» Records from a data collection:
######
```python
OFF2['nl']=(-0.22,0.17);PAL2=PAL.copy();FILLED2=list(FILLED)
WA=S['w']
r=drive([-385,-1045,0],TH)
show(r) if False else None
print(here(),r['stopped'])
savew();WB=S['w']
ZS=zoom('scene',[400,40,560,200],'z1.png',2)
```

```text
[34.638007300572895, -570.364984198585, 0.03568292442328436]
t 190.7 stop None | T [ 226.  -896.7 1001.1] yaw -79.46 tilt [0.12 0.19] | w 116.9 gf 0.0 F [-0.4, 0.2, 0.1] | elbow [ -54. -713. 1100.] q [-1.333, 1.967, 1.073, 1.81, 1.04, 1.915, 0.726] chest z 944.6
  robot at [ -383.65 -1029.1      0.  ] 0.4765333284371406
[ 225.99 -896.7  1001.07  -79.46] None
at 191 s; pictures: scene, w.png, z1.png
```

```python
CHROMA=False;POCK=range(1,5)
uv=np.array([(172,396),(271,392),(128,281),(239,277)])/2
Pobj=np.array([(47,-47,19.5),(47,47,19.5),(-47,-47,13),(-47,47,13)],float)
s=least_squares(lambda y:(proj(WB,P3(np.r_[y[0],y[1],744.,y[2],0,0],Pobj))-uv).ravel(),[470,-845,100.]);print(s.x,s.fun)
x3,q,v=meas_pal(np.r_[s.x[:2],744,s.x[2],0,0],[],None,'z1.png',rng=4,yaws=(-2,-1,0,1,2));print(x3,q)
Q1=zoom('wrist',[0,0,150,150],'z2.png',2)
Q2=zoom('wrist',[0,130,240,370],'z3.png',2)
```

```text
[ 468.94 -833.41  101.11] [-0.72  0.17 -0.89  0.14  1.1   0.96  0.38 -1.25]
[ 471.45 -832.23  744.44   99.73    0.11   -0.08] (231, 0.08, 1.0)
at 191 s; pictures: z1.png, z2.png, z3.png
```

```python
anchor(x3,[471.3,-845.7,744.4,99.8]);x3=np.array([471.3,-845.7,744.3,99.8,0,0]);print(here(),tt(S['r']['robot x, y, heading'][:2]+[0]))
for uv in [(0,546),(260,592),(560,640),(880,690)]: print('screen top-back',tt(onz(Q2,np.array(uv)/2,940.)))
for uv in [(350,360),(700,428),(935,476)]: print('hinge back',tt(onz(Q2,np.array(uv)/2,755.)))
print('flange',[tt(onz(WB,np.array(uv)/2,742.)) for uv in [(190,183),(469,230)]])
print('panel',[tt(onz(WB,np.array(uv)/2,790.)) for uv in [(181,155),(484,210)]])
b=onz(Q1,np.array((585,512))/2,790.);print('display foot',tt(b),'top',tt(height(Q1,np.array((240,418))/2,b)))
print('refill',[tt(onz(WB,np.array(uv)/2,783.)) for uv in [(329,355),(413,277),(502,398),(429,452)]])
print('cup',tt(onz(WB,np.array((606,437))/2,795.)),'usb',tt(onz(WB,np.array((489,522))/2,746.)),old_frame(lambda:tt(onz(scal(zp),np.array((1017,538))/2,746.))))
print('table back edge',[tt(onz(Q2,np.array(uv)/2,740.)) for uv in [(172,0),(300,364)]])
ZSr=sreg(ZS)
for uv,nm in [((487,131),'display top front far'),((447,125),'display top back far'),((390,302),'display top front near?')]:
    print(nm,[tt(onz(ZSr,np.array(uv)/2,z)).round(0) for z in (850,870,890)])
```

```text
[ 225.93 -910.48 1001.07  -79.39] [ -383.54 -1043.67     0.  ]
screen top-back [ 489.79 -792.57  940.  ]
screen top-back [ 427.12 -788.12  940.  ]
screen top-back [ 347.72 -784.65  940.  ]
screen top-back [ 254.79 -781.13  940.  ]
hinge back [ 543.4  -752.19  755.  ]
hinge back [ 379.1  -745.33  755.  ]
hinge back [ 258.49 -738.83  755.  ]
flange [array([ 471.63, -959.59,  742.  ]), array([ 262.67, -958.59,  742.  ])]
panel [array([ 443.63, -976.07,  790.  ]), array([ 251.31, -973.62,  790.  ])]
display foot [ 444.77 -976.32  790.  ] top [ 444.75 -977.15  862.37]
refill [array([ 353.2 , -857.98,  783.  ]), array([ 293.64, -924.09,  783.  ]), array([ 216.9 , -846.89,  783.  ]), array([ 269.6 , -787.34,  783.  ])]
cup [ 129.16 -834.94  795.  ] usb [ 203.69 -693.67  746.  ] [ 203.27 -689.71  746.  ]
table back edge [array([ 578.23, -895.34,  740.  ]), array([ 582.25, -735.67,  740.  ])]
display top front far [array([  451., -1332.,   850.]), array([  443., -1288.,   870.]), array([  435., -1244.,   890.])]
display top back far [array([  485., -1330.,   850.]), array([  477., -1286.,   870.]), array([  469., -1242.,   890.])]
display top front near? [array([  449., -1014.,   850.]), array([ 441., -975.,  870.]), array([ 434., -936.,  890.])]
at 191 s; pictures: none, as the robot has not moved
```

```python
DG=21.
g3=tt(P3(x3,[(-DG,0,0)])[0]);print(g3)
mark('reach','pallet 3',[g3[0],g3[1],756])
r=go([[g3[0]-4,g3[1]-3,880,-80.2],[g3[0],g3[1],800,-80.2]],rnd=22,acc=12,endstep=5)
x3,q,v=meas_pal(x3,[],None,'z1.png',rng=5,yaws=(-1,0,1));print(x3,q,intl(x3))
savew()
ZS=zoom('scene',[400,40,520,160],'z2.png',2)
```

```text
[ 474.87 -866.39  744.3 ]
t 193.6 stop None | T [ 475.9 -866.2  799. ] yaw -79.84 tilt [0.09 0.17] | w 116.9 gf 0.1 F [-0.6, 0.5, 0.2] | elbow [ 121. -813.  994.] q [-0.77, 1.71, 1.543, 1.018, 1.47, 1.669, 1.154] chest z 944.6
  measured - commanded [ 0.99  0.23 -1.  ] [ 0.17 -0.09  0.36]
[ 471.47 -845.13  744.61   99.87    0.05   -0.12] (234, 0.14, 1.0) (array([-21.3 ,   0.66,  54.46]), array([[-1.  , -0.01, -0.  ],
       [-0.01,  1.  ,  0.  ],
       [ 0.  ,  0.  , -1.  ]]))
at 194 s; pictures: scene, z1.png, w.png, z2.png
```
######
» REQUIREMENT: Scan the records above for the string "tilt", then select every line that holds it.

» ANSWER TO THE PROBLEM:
t 190.7 stop None | T [ 226.  -896.7 1001.1] yaw -79.46 tilt [0.12 0.19] | w 116.9 gf 0.0 F [-0.4, 0.2, 0.1] | elbow [ -54. -713. 1100.] q [-1.333, 1.967, 1.073, 1.81, 1.04, 1.915, 0.726] chest z 944.6
t 193.6 stop None | T [ 475.9 -866.2  799. ] yaw -79.84 tilt [0.09 0.17] | w 116.9 gf 0.1 F [-0.6, 0.5, 0.2] | elbow [ 121. -813.  994.] q [-0.77, 1.71, 1.543, 1.018, 1.47, 1.669, 1.154] chest z 944.6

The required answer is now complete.